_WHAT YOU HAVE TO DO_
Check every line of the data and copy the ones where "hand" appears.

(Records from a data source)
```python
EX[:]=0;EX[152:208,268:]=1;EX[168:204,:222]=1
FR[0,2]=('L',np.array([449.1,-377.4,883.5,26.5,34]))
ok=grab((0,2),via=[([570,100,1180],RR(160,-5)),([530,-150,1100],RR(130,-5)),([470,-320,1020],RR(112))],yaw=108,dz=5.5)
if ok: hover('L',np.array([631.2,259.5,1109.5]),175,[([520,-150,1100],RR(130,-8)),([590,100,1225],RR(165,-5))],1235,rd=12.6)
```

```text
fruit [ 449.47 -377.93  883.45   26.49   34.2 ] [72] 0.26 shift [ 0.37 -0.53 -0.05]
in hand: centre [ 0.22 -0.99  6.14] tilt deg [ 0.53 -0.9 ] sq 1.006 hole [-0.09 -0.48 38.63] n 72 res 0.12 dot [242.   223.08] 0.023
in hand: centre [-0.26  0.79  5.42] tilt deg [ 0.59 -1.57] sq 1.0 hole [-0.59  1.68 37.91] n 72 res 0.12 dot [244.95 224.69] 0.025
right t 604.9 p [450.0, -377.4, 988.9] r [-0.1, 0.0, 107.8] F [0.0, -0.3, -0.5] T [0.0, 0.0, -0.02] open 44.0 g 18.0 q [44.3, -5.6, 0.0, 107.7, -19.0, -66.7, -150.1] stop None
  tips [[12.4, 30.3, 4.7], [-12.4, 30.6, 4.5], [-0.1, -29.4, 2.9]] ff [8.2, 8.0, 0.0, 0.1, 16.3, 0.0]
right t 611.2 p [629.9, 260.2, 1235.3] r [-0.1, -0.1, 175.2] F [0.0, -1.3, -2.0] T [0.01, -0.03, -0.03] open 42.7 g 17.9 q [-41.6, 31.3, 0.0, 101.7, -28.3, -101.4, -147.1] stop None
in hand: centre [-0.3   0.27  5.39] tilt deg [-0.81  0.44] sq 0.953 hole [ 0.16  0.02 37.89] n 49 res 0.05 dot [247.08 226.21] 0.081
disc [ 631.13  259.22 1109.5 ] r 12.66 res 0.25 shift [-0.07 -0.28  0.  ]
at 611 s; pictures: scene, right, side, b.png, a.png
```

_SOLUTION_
in hand: centre [ 0.22 -0.99  6.14] tilt deg [ 0.53 -0.9 ] sq 1.006 hole [-0.09 -0.48 38.63] n 72 res 0.12 dot [242.   223.08] 0.023
in hand: centre [-0.26  0.79  5.42] tilt deg [ 0.59 -1.57] sq 1.0 hole [-0.59  1.68 37.91] n 72 res 0.12 dot [244.95 224.69] 0.025
in hand: centre [-0.3   0.27  5.39] tilt deg [-0.81  0.44] sq 0.953 hole [ 0.16  0.02 37.89] n 49 res 0.05 dot [247.08 226.21] 0.081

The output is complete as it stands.